Three missiles hit Dar al-Arqam school in the al-Tuffah neighbourhood on Thursday afternoon, the civil defence agency spokesperson Mahmoud Bassal said, killing several children and wounding 100 people.

The building was being used as a shelter for Palestinians displaced from their homes. In a statement, the Israeli military said it had taken precautions to avoid civilian casualties in the bombing of what it described as a control centre for the militant group Hamas.

Another 20 people were killed in a dawn airstrike on the Shejaia suburb of Gaza City, bringing the total number of casualties reported by the local health ministry to 97 in the past 24 hours.

The intense wave of Israeli bombing comes amid a major expansion of Israel Defense Forces (IDF) aerial and ground operations in the besieged Palestinian territory following Israel’s decision to abandon a two-month-old ceasefire two weeks ago.

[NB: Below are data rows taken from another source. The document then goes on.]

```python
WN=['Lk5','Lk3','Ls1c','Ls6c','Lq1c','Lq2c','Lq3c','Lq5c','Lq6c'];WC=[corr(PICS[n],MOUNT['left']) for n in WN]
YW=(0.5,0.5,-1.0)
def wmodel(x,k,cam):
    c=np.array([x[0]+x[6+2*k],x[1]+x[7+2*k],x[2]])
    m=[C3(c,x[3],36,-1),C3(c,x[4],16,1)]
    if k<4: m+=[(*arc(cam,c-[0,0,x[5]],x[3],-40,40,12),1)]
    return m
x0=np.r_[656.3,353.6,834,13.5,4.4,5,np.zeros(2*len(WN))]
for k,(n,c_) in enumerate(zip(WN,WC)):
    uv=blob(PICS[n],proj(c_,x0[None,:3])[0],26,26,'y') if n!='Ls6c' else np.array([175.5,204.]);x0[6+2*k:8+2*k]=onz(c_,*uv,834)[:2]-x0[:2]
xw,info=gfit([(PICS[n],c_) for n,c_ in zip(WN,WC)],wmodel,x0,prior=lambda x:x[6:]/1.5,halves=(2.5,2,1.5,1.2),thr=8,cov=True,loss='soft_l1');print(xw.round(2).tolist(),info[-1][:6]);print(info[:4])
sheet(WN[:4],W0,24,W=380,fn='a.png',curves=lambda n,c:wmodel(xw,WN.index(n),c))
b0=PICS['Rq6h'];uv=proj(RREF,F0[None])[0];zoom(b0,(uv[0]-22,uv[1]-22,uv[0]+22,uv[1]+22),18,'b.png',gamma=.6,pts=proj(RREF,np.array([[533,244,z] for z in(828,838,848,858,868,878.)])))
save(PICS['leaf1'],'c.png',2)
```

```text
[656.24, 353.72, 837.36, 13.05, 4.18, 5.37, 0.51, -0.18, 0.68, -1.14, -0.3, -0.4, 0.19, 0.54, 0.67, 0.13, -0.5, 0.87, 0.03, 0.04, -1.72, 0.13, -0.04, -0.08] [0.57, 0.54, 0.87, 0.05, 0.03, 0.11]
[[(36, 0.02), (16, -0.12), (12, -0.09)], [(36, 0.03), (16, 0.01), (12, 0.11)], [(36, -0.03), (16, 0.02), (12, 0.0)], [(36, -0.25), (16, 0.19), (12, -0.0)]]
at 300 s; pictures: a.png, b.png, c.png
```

The Israeli military said on Thursday it had struck more than 600 “terror targets” across the strip since resuming large-scale airstrikes on 18 March. Gaza’s health ministry, which the UN relies on for casualty data, says 1,163 people have been killed in bombings since the ceasefire collapsed.

On Wednesday, Israel’s prime minister, Benjamin Netanyahu, said the army was “seizing territory” and “dividing up” Gaza. Israel has cut off humanitarian aid, food and fuel to the strip for over a month in an effort to pressure Hamas.

He did not elaborate on how much Palestinian land Israel intended to capture in the renewed offensive, but according to Ocha, the UN humanitarian agency, the IDF has declared 64% of the territory military buffer zones and “no-go” zones for civilians.

Netanyahu’s latest announcement has renewed fears of permanent displacement for the strip’s 2.3 million residents. It is also likely to inflame worries that Israel intends to permanently take control of the territory.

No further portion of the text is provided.